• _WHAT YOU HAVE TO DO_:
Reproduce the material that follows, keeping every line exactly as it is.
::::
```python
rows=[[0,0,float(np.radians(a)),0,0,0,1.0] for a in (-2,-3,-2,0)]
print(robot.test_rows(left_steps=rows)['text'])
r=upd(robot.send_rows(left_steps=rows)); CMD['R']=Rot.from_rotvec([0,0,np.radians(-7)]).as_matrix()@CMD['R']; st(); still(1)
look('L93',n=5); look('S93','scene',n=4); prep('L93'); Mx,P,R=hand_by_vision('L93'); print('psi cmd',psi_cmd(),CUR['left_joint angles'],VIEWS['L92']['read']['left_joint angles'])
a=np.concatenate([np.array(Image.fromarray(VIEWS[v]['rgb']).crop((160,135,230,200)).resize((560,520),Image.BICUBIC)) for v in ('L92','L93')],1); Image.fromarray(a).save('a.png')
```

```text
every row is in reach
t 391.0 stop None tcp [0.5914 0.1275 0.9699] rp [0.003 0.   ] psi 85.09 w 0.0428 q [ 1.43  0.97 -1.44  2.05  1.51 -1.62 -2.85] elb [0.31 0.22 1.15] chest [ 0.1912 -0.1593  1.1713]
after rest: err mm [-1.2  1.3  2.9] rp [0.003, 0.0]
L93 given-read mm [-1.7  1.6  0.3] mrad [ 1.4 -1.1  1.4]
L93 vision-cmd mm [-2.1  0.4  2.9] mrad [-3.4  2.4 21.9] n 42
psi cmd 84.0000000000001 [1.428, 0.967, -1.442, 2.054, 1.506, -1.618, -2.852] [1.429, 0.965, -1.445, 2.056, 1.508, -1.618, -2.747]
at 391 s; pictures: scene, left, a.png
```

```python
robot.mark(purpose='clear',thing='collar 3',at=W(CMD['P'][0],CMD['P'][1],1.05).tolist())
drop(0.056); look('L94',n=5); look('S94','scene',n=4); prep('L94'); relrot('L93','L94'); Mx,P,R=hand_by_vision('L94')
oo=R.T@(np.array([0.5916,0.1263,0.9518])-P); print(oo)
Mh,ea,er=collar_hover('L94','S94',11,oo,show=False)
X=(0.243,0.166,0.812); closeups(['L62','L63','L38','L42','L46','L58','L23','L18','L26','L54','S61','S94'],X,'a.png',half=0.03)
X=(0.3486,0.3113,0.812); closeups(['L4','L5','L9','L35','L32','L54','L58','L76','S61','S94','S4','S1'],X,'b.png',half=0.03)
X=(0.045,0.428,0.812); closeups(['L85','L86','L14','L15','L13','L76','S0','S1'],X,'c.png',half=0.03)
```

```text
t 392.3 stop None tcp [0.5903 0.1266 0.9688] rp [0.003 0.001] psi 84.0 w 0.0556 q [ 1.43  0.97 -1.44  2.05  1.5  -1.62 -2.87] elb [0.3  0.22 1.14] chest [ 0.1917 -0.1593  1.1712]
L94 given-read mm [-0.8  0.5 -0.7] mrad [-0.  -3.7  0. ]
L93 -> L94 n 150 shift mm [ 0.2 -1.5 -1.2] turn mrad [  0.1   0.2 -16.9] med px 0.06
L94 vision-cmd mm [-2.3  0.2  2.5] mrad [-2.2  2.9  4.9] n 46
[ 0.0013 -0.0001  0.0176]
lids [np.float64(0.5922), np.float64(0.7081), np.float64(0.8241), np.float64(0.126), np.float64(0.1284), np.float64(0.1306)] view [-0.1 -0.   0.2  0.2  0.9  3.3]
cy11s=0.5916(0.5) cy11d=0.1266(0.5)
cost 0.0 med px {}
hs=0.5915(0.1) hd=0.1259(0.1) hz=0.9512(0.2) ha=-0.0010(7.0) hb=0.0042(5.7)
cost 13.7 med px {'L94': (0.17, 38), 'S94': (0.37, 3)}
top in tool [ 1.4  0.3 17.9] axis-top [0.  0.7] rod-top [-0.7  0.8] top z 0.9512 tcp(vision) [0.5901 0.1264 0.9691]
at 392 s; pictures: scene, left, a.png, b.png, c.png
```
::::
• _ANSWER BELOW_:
```python
rows=[[0,0,float(np.radians(a)),0,0,0,1.0] for a in (-2,-3,-2,0)]
print(robot.test_rows(left_steps=rows)['text'])
r=upd(robot.send_rows(left_steps=rows)); CMD['R']=Rot.from_rotvec([0,0,np.radians(-7)]).as_matrix()@CMD['R']; st(); still(1)
look('L93',n=5); look('S93','scene',n=4); prep('L93'); Mx,P,R=hand_by_vision('L93'); print('psi cmd',psi_cmd(),CUR['left_joint angles'],VIEWS['L92']['read']['left_joint angles'])
a=np.concatenate([np.array(Image.fromarray(VIEWS[v]['rgb']).crop((160,135,230,200)).resize((560,520),Image.BICUBIC)) for v in ('L92','L93')],1); Image.fromarray(a).save('a.png')
```

```text
every row is in reach
t 391.0 stop None tcp [0.5914 0.1275 0.9699] rp [0.003 0.   ] psi 85.09 w 0.0428 q [ 1.43  0.97 -1.44  2.05  1.51 -1.62 -2.85] elb [0.31 0.22 1.15] chest [ 0.1912 -0.1593  1.1713]
after rest: err mm [-1.2  1.3  2.9] rp [0.003, 0.0]
L93 given-read mm [-1.7  1.6  0.3] mrad [ 1.4 -1.1  1.4]
L93 vision-cmd mm [-2.1  0.4  2.9] mrad [-3.4  2.4 21.9] n 42
psi cmd 84.0000000000001 [1.428, 0.967, -1.442, 2.054, 1.506, -1.618, -2.852] [1.429, 0.965, -1.445, 2.056, 1.508, -1.618, -2.747]
at 391 s; pictures: scene, left, a.png
```

```python
robot.mark(purpose='clear',thing='collar 3',at=W(CMD['P'][0],CMD['P'][1],1.05).tolist())
drop(0.056); look('L94',n=5); look('S94','scene',n=4); prep('L94'); relrot('L93','L94'); Mx,P,R=hand_by_vision('L94')
oo=R.T@(np.array([0.5916,0.1263,0.9518])-P); print(oo)
Mh,ea,er=collar_hover('L94','S94',11,oo,show=False)
X=(0.243,0.166,0.812); closeups(['L62','L63','L38','L42','L46','L58','L23','L18','L26','L54','S61','S94'],X,'a.png',half=0.03)
X=(0.3486,0.3113,0.812); closeups(['L4','L5','L9','L35','L32','L54','L58','L76','S61','S94','S4','S1'],X,'b.png',half=0.03)
X=(0.045,0.428,0.812); closeups(['L85','L86','L14','L15','L13','L76','S0','S1'],X,'c.png',half=0.03)
```

```text
t 392.3 stop None tcp [0.5903 0.1266 0.9688] rp [0.003 0.001] psi 84.0 w 0.0556 q [ 1.43  0.97 -1.44  2.05  1.5  -1.62 -2.87] elb [0.3  0.22 1.14] chest [ 0.1917 -0.1593  1.1712]
L94 given-read mm [-0.8  0.5 -0.7] mrad [-0.  -3.7  0. ]
L93 -> L94 n 150 shift mm [ 0.2 -1.5 -1.2] turn mrad [  0.1   0.2 -16.9] med px 0.06
L94 vision-cmd mm [-2.3  0.2  2.5] mrad [-2.2  2.9  4.9] n 46
[ 0.0013 -0.0001  0.0176]
lids [np.float64(0.5922), np.float64(0.7081), np.float64(0.8241), np.float64(0.126), np.float64(0.1284), np.float64(0.1306)] view [-0.1 -0.   0.2  0.2  0.9  3.3]
cy11s=0.5916(0.5) cy11d=0.1266(0.5)
cost 0.0 med px {}
hs=0.5915(0.1) hd=0.1259(0.1) hz=0.9512(0.2) ha=-0.0010(7.0) hb=0.0042(5.7)
cost 13.7 med px {'L94': (0.17, 38), 'S94': (0.37, 3)}
top in tool [ 1.4  0.3 17.9] axis-top [0.  0.7] rod-top [-0.7  0.8] top z 0.9512 tcp(vision) [0.5901 0.1264 0.9691]
at 392 s; pictures: scene, left, a.png, b.png, c.png
```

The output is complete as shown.